Now that’s over with, let us continue.  I am sure several of you have seen the article comparing John Lennon and Trent Reznor where it waxes poetical about Lennon’s Love Is All You Need and Reznor’s Love Is Not Enough.  It goes on to state Lennon was a known abuser of his love and sex interests (so was Reznor, actually)  and how he never took time for his family and wife and whatever.  Then it goes on to say how Reznor took time off to spend with his family (very admirable) and how he understood love isn’t all you need.  For the record; Reznor was a piece of shit to most of his love interests until he fell for his wife.  It has been pretty well documented by groupies, staff, other bands.  So let’s not try to compare apples and apples and call one an orange, mmmkay?  HOWEVER, he DID clean his shit up, and he is correct: love is NOT enough.  In case you have not read the post and give a fuck – http://markmanson.net/love

Love is the absolute smallest and most easily obtained building block one needs for a healthy and happy relationship.  Love is the one piece of a relationship that comes EASILY.  It is also easily lost, if you do not take care of it.  But that goes in to other aspects of relationships.

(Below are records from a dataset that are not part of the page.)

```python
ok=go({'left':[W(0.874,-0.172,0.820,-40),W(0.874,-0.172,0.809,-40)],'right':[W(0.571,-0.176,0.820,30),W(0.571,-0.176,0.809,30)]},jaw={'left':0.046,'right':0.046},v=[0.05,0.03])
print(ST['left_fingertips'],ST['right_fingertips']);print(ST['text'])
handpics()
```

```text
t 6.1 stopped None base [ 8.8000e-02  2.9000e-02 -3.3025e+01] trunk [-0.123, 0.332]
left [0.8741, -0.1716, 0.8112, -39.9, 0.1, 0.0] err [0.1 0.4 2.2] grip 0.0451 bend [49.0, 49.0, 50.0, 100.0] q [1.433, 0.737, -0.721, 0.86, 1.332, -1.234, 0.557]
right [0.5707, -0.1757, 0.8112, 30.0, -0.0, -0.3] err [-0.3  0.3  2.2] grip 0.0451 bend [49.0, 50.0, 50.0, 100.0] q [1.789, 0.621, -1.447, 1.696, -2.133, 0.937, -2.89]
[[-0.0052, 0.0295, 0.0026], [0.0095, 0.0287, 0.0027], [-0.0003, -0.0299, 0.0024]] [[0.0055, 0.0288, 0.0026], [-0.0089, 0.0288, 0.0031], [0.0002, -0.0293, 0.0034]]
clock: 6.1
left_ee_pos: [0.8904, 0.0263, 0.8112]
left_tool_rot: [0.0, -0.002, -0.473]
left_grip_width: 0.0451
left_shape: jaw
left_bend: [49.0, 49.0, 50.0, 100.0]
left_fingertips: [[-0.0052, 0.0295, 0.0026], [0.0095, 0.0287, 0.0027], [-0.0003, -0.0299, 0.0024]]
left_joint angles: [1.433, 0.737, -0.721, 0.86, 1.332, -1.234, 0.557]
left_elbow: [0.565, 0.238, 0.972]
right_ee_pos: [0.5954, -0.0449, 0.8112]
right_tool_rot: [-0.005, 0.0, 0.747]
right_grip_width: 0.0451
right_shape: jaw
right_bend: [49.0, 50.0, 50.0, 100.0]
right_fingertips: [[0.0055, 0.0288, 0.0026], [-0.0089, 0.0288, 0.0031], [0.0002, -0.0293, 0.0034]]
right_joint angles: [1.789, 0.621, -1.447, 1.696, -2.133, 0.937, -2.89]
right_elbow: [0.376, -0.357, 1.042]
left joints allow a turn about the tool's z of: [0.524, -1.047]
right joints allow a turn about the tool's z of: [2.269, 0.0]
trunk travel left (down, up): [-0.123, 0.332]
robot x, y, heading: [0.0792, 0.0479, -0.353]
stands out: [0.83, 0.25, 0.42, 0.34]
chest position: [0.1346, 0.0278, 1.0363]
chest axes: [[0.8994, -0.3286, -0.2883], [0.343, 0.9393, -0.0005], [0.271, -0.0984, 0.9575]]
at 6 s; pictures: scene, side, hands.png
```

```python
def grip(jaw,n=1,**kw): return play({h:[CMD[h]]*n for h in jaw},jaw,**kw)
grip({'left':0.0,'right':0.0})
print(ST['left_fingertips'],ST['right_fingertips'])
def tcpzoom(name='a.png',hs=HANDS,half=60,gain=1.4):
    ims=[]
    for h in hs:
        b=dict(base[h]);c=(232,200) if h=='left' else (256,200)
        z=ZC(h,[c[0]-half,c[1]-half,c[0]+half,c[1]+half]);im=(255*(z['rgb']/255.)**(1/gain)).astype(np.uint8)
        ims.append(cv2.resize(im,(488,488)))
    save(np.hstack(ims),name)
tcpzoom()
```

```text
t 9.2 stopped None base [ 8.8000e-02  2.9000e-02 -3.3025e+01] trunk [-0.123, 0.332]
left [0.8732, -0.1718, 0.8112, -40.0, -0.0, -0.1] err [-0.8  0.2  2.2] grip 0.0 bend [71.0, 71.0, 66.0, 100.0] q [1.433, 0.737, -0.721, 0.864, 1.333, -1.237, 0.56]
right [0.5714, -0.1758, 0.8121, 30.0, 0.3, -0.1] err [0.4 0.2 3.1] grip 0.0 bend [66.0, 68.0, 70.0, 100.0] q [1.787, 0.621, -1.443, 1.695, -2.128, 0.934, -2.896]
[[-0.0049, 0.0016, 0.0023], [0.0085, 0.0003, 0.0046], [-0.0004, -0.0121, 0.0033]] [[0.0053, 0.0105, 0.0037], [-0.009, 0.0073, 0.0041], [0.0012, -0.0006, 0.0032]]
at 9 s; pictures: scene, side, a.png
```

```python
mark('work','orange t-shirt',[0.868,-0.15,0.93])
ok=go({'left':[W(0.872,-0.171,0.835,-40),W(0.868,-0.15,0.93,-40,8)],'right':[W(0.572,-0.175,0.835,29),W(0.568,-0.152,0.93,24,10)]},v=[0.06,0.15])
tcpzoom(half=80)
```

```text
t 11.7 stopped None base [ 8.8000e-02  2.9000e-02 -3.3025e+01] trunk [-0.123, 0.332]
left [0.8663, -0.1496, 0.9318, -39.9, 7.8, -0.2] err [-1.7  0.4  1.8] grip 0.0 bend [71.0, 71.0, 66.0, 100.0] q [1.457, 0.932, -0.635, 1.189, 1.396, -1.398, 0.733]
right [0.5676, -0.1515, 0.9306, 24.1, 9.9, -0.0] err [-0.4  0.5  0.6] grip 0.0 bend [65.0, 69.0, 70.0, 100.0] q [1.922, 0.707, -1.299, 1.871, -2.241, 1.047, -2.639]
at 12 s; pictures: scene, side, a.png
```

You must have compassion, understanding, trust, loyalty, a deep desire to stay together, a willingness to compromise and work with the other person, genuine joy in their presence, a profound commitment to their happiness, your happiness, your happiness together.  Love is NOT enough.  You must be willing to take care of one another, defend one another, and kick one another in the ass when necessary (though the manner of the kicking differs greatly for each person and situation).  You must BOTH have all of these qualities, and more.  You both have to hold your relationship as THE most important relationship, because all your other relationships can be built or destroyed based on that one at the center.